Born to Jewish immigrants in The Bronx, New York on March 26, 1940, Caan grew up in Queens and later played football for Michigan State University under Hall of Fame coach Duff Daugherty. His heart wasn’t in the game, though, and he transferred to Hofstra University in Long Island, New York, and studied alongside classmate Francis Ford Coppola and actress Lainie Kazan.
Caan left Hofstra before graduating to pursue acting at New York City’s Neighborhood Playhouse School of the Theatre with legendary method acting teacher Sanford Meisner. He made his Broadway debut alongside Peter Fonda in the 1961 play, “Blood, Sweat and Stanley Poole.”
He began picking up small television roles, starting with an episode of “Naked City,” and his first film role went uncredited in 1963 in “Irma la Douce.”
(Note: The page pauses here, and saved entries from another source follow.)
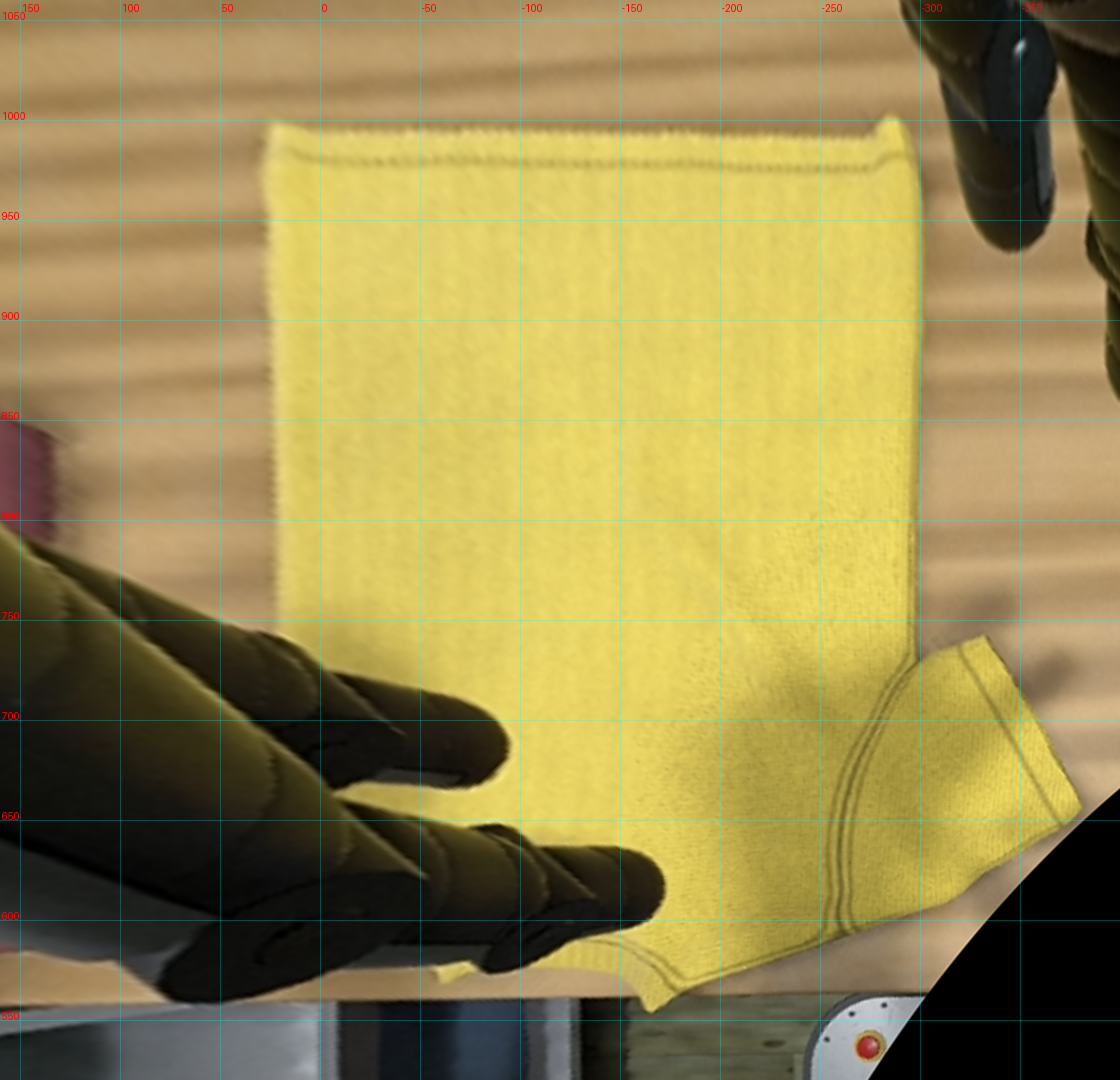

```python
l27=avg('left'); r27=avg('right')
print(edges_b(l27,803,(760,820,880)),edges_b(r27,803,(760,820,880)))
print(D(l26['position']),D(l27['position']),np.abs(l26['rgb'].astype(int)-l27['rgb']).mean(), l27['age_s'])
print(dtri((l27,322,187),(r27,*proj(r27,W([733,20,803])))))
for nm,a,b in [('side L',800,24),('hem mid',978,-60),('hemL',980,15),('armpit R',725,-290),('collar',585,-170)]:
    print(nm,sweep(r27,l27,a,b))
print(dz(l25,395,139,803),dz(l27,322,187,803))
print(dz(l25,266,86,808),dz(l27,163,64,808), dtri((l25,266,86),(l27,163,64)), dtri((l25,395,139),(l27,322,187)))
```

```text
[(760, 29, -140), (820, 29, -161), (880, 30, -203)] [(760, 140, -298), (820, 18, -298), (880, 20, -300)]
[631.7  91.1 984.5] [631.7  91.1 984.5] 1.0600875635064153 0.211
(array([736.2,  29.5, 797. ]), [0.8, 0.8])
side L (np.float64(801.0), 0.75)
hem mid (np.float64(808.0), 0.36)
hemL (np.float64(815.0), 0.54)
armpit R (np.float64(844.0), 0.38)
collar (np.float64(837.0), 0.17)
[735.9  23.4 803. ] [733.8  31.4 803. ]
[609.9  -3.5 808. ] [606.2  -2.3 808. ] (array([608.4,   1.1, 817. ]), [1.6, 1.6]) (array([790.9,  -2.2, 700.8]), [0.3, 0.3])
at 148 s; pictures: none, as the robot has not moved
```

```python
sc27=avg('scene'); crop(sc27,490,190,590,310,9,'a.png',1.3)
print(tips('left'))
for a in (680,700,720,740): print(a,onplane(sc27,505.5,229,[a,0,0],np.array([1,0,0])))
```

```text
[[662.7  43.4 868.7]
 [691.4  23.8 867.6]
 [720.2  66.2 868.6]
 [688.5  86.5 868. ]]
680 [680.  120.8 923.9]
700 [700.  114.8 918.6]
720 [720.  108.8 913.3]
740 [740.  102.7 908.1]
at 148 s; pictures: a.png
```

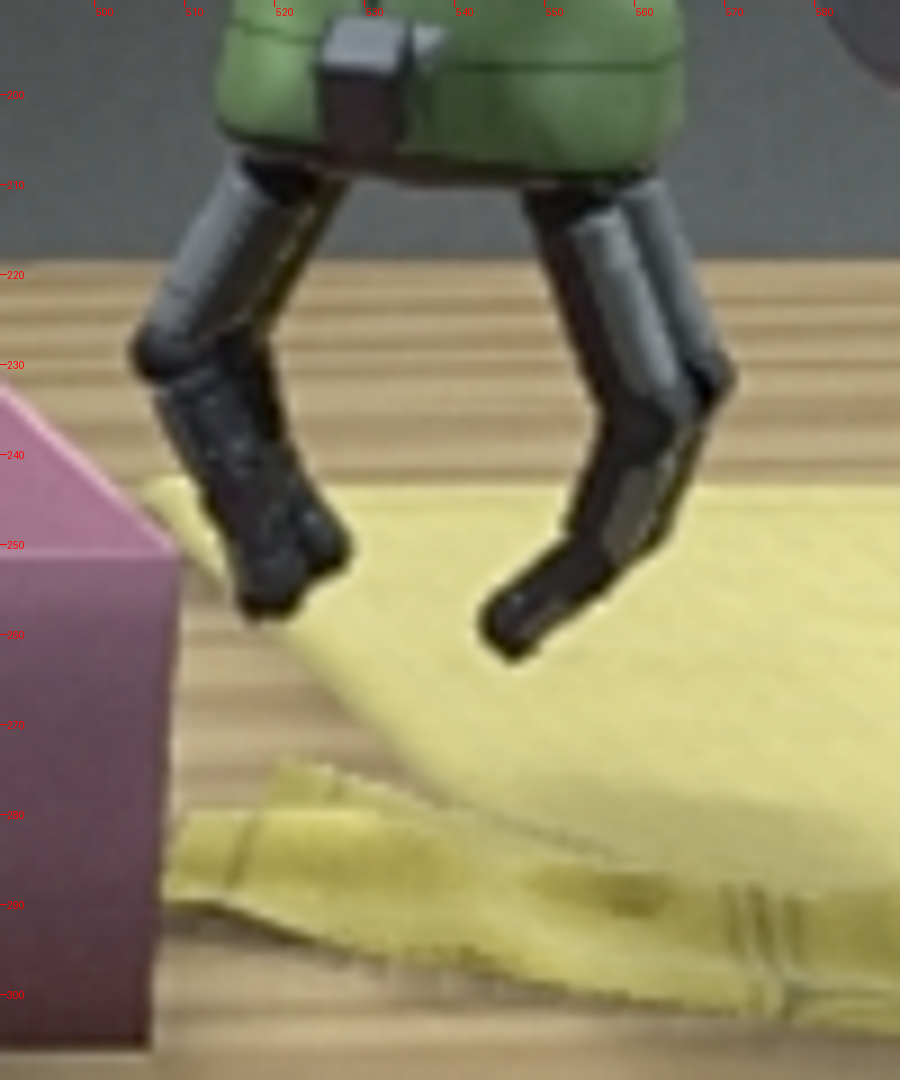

But his momentum gained speed with the 1964 thriller “Lady in a Cage” with Olivia de Havilland, and he soon had the lead in a western film, “Journey to Shiloh,” before reconnecting with his school buddy, Coppola, for “The Rain People” with Robert Duvall and Shirley Knight in 1969.
“Jimmy was someone who stretched through my life longer and closer than any motion picture figure I’ve ever known,” Coppola told Fox News Digital. “From those earlier times working together on ‘The Rain People’ and throughout all the milestones of my life, his films and the many great roles he played will never be forgotten. He will always be my old friend from Sunnyside, my collaborator and one of the funniest people I’ve ever known.”
Caan started the ‘70s on the small screen with the TV movie “Brian’s Song,” in which he played a dying football player opposite Billy Dee Williams. The role, which he had turned down multiple times before finally agreeing to after reading the script, earned him an Emmy nomination and was a massive critical success.
The following year, Caan embarked on what would be his most notorious portrayal as the hotheaded Sonny Corleone in “The Godfather.” He initially was cast as Sonny’s youngest brother, Michael, a role which ultimately went to Al Pacino. Caan received an Academy Award nomination for Best Supporting Actor for his performance in the film and competed against his fellow co-stars Robert Duvall and Al Pacino, who all lost out to Joel Grey of “Cabaret.”
“Jimmy was my fictional brother and my lifelong friend. It’s hard to believe that he won’t be in the world anymore because he was so alive and daring,” Pacino told Fox News Digital. “A great actor, a brilliant director and my dear friend. I loved him, gonna miss him.”
Added Robert De Niro: “I’m very, very sad to hear about Jimmy’s passing.”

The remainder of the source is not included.